As most of you have no doubt heard by now, the WGA and the studios could not come to an agreement, and the writers strike has begun. This article here is one of the best I've found for summing up the issues at the heart of the strike, and the impact it might have on your TV viewing schedule.
It looks like both sides are digging in for a long strike, so after the networks run out of canned episodes to show, start looking forward to a lot more reality TV.Alan Sepinwall said:Without boring you too much with talk of contract law, what it boils down to is this: for decades, the TV business was set up in a way in which everyone -- the studios, the writers, the directors, the actors -- made a lot of their money on reruns, both reruns on the networks and in syndication. Whenever a writer's episode got repeated, he'd get a check.

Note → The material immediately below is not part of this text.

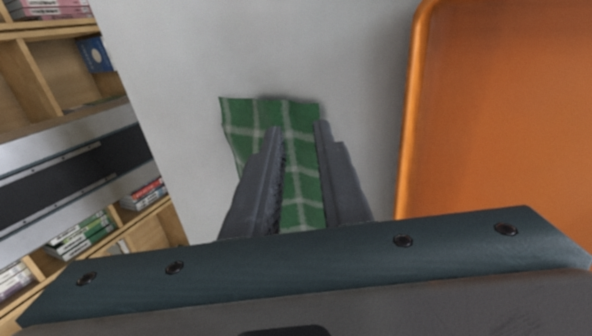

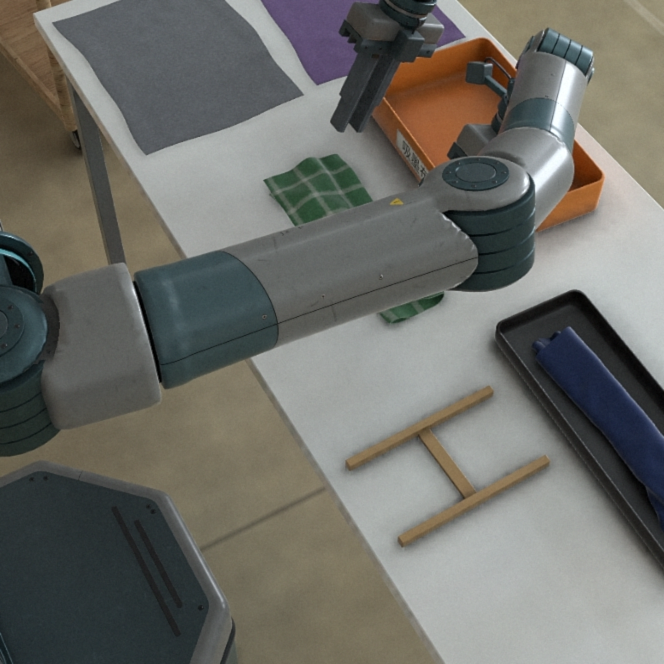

In the current market, however, reruns are dead or dying. Fox never airs repeats of "24," for instance, or ABC with "Lost." Now the money is on DVDs and, soon (if not now), the Internet. The WGA has already lost the battle on DVDs, thanks to a short-sighted agreement on home video rights in the '80s (back when no one thought that people would pay money to own dozens and dozens of unwieldy videotapes); they get a tiny percentage for all those DVDs on your shelf. The Internet, however, is uncharted territory. No one knows how much money is there, but everyone knows that's where the business is moving, and the WGA -- and, when their contracts come up next year, the actor and director unions -- wants their piece of it. The writers say they only want what they're entitled to, the studios say they're being unreasonable, negotiations have barely progressed at all, and so now the writers are on strike.